The question then becomes, how do you directly use your employee share plan to engage your employees?

There are a number of ways an employee share plan can be leveraged to boost engagement.

Let’s look at some simple tactics you can start applying right now:

1. Give employees visibility with a digital equity administration platform

Almost without question, the biggest challenge businesses deal with when it comes to equity compensation is clearly communicating their benefits. Often, an employee will receive an email with some forms to fill in, and then they never see their options until vesting day approaches.

With a digital platform with employee access, your people can access their equity at any time and make it real in their minds. Building a culture of ownership and showing the employee their tangible assets within the company, strengthens the bond between employees and the company. Using a transparent digital platform is crucial for awareness, and helps you encourage the correct behaviours when it comes to ownership of the company through consistent messaging.

A platform, like Global Shares, for example, allow your employees to easily see how many shares they own, outstanding grants they still have, the potential value of their equity if they choose to exercise their awards and they also have the ability to exercise options and accept grants, seamlessly.

If they can see the benefits, you’re more likely to benefit from the effect that has.

2. Show the company’s future financial prospects through a Scenario Modelling tool

At the start-up and growing SME level, often the employees we are talking about are key partners, members of the senior management team. These can be the most crucial employees a business will ever have, making retaining them the top priority.

When it comes to leveraging your equity compensation strategy to engage these top, senior leaders, you need to provide more clarity on the company’s future prospects, and how their ambitions will fit alongside.

How will you show them valuations impacts, investments, post-money, dilution and how will it all come together? This is where scenario modelling comes in. You can use a scenario modelling tool to see exactly how a new financing round will impact your company – and more.

Whereas before you may have to sell the future to your top employees, with a scenario modelling tool they can see it clearly. This ability to visualise the future through hard data gives top employees the security (and enthusiasm) to keep ploughing forward.

3. Ramp up engagement around vesting days

Research shows that we spend the final year leading up to a big birthday – at 29, 39, 49 and so on – evaluating where our life stands and whether we want to make a change or not.
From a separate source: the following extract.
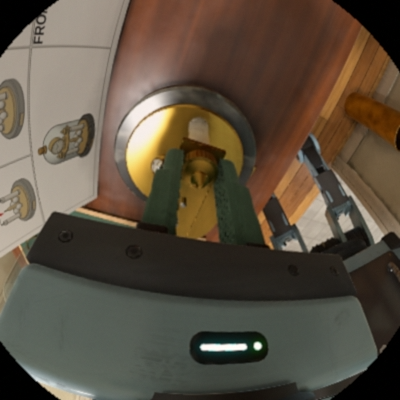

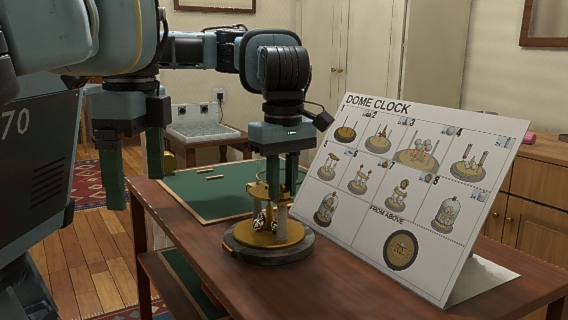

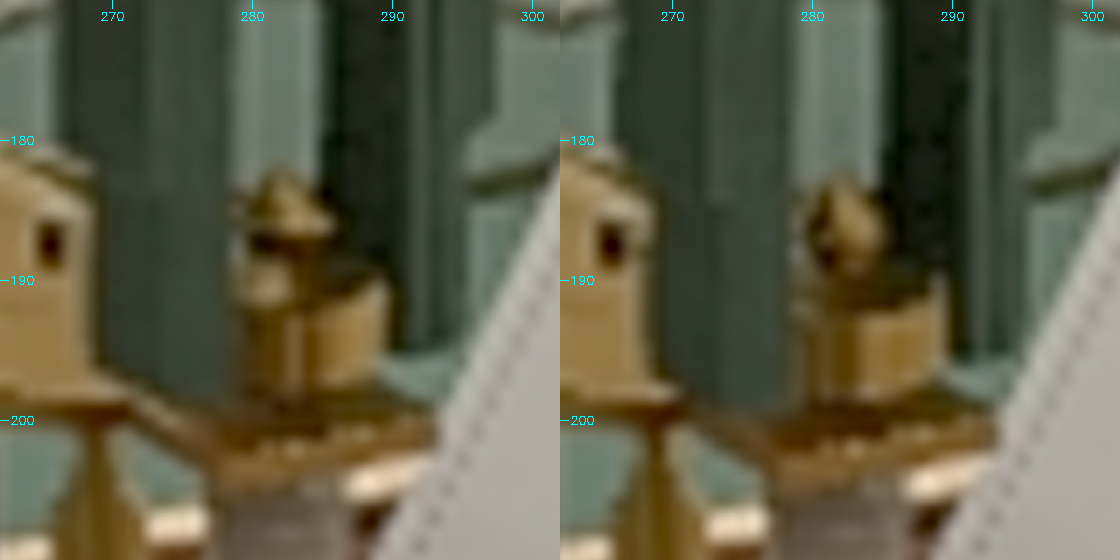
This evaluation can lead to some people deciding that they need to move jobs, and smart companies know this.

To combat this natural instinct, the companies in the know will meet and talk with their 39-year-old employee and ask them what they want from their future, and how the company can support them getting there. In this way, the company becomes a positive part of any change the person might make (and indeed gets a boost of loyalty).

While not quite at the same level, companies need to think about vesting dates in the same manner. They must engage with those employees (particularly at the top level) around vesting dates to ensure that the company remains central to their plans and will be able to support their ambitions.

The most powerful engagement technique you have is one-to-one meetings. Use vesting days as a pivot to schedule individual reviews around, making the person’s upcoming vesting opportunity a part of the conversation. Encourage your line managers (or division leaders) to promote the next share plan and equity options during these meetings and give them accurate information to do so.

Beyond these individual meetings, there are several options like interactive group workshops, sharing of past success stories, email nurture campaigns, etc. to keep the employee engaged.

What you really need here is the right mindset; think about the efforts you will put into retaining a big customer whose contract is expiring soon – you should employ the same type of thinking when looking to retain a top employee through your share plan.

An efficient, cost-effective way of retaining employees

We’ve seen how even passive employee share plans are a cost-effective way of retaining employees, but the real value comes when you add on that layer of strategic engagement.

By using modern tools such as the Global Shares’ digital equity administration platform, you can engage your people at all levels of the business, give them clear reasons to stay, and get them excited about the future. Don’t take our word for granted, if you’d like to see for yourself how Global Shares can help your company, book a one-on-one, no-obligation consultation today.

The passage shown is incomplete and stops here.